4.3.7.2 Sample Transport and Preservation

a. Wrap all specimens from one location securely in aluminum foil.

b. Place in a sealable plastic bag, seal bag, identify contents with a field ID number and place immediately on ice.

c. Complete documentation which must include:

1. Description of sampling location

2. Depth that specimens were found

3. Species identification (if possible)

4. Number of different types of specimens (if applicable)

5. Collection time

6. Collection equipment and method

d. Samples must be transported to the laboratory within 24 hours of collection. They may be frozen for transport, but must be frozen immediately upon receipt in the laboratory.

NOTE: If samples are frozen for transport, sufficient ice and/or dry ice must be packed to that they remain frozen during transit.

4.3.8 Residual Sampling

Residuals matrix is defined as domestic waste sludge residuals. All sampling must be conducted by following EPA's POTW Sludge Sampling and Analysis Guidance Document, 1989.

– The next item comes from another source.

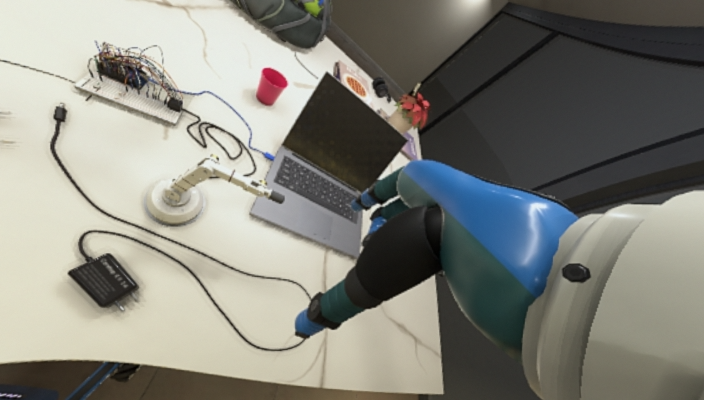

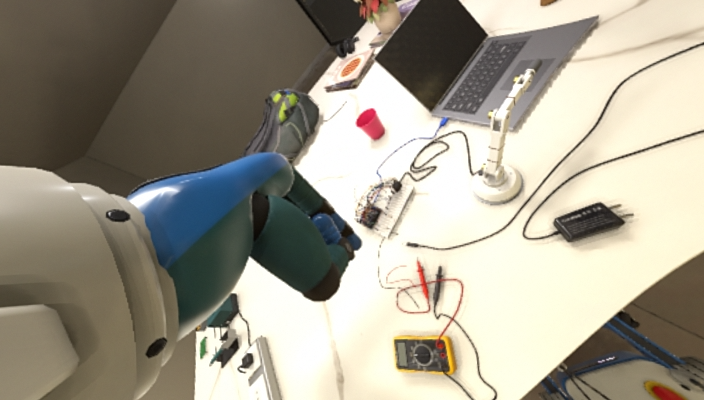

4.3.9 Hazardous Waste Sampling

Hazardous Waste Sampling shall follow the protocols outlined in the following sections of the EPA Region IV "Standard Operating Procedures and Quality assurance Manual" (February 1991):

a. Waste: Pits, Ponds and Lagoons - Section 4.12.3, pp. 3 through 5.

b. Waste: Open and Closed Container Sampling - Section 4.12.4, pp. 5 through 8.

c. Waste: Waste Piles and Landfills - Section 4.12.5, pp. 8 through 9.

4.3.10 Sampling Protocols for Macrobenthic Invertebrate Identification

Sample collection macrobenthic organisms shall follow protocols specified in these documents:

a. "Macroinvertebrate Field and Laboratory Methods for Evaluating the Biological Integrity of Surface Waters", ORD, Washington, D.C., November 1990;

b. Standard Methods for the Examination of Water and Wastewater, Part 10500, 17th Edition, APHA, 1989.